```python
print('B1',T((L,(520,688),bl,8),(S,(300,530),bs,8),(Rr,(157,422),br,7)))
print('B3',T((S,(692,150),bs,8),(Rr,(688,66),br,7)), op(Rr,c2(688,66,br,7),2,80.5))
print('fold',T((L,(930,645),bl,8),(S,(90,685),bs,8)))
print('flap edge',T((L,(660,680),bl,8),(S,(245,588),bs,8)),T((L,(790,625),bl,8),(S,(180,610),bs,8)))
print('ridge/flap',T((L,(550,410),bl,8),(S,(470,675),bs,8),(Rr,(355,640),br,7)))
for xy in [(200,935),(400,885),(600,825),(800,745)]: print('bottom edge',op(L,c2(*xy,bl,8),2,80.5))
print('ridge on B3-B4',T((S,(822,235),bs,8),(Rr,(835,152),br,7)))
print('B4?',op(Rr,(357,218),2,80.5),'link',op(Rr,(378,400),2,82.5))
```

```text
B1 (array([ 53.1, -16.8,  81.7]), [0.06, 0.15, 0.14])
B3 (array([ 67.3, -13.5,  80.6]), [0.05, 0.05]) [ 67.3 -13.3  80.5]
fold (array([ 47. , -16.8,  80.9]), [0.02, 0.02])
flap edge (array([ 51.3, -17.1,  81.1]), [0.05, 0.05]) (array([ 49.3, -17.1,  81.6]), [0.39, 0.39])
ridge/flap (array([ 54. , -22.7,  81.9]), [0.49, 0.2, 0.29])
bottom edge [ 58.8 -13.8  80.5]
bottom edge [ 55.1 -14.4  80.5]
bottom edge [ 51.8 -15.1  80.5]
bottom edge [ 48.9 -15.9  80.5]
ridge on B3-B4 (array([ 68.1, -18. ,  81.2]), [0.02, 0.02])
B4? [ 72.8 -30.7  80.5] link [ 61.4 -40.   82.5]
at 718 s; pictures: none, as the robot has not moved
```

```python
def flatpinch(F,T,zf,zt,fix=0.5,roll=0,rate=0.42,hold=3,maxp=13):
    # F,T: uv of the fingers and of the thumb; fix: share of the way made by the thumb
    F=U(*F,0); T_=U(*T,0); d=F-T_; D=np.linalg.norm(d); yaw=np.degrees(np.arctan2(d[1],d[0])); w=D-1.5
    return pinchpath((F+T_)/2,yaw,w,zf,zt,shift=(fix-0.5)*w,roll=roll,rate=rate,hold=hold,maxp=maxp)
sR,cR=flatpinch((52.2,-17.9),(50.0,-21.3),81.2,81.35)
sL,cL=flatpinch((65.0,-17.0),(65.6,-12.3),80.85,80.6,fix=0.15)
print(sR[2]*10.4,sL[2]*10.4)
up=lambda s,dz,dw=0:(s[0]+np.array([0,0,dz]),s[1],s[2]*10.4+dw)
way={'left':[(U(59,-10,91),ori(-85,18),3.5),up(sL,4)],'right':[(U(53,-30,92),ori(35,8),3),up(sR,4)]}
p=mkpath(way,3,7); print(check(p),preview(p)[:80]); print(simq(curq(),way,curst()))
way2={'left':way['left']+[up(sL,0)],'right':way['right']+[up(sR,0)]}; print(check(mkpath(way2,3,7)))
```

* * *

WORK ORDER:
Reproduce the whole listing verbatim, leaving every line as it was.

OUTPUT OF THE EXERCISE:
```python
print('B1',T((L,(520,688),bl,8),(S,(300,530),bs,8),(Rr,(157,422),br,7)))
print('B3',T((S,(692,150),bs,8),(Rr,(688,66),br,7)), op(Rr,c2(688,66,br,7),2,80.5))
print('fold',T((L,(930,645),bl,8),(S,(90,685),bs,8)))
print('flap edge',T((L,(660,680),bl,8),(S,(245,588),bs,8)),T((L,(790,625),bl,8),(S,(180,610),bs,8)))
print('ridge/flap',T((L,(550,410),bl,8),(S,(470,675),bs,8),(Rr,(355,640),br,7)))
for xy in [(200,935),(400,885),(600,825),(800,745)]: print('bottom edge',op(L,c2(*xy,bl,8),2,80.5))
print('ridge on B3-B4',T((S,(822,235),bs,8),(Rr,(835,152),br,7)))
print('B4?',op(Rr,(357,218),2,80.5),'link',op(Rr,(378,400),2,82.5))
```

```text
B1 (array([ 53.1, -16.8,  81.7]), [0.06, 0.15, 0.14])
B3 (array([ 67.3, -13.5,  80.6]), [0.05, 0.05]) [ 67.3 -13.3  80.5]
fold (array([ 47. , -16.8,  80.9]), [0.02, 0.02])
flap edge (array([ 51.3, -17.1,  81.1]), [0.05, 0.05]) (array([ 49.3, -17.1,  81.6]), [0.39, 0.39])
ridge/flap (array([ 54. , -22.7,  81.9]), [0.49, 0.2, 0.29])
bottom edge [ 58.8 -13.8  80.5]
bottom edge [ 55.1 -14.4  80.5]
bottom edge [ 51.8 -15.1  80.5]
bottom edge [ 48.9 -15.9  80.5]
ridge on B3-B4 (array([ 68.1, -18. ,  81.2]), [0.02, 0.02])
B4? [ 72.8 -30.7  80.5] link [ 61.4 -40.   82.5]
at 718 s; pictures: none, as the robot has not moved
```

```python
def flatpinch(F,T,zf,zt,fix=0.5,roll=0,rate=0.42,hold=3,maxp=13):
    # F,T: uv of the fingers and of the thumb; fix: share of the way made by the thumb
    F=U(*F,0); T_=U(*T,0); d=F-T_; D=np.linalg.norm(d); yaw=np.degrees(np.arctan2(d[1],d[0])); w=D-1.5
    return pinchpath((F+T_)/2,yaw,w,zf,zt,shift=(fix-0.5)*w,roll=roll,rate=rate,hold=hold,maxp=maxp)
sR,cR=flatpinch((52.2,-17.9),(50.0,-21.3),81.2,81.35)
sL,cL=flatpinch((65.0,-17.0),(65.6,-12.3),80.85,80.6,fix=0.15)
print(sR[2]*10.4,sL[2]*10.4)
up=lambda s,dz,dw=0:(s[0]+np.array([0,0,dz]),s[1],s[2]*10.4+dw)
way={'left':[(U(59,-10,91),ori(-85,18),3.5),up(sL,4)],'right':[(U(53,-30,92),ori(35,8),3),up(sR,4)]}
p=mkpath(way,3,7); print(check(p),preview(p)[:80]); print(simq(curq(),way,curst()))
way2={'left':way['left']+[up(sL,0)],'right':way['right']+[up(sR,0)]}; print(check(mkpath(way2,3,7)))
```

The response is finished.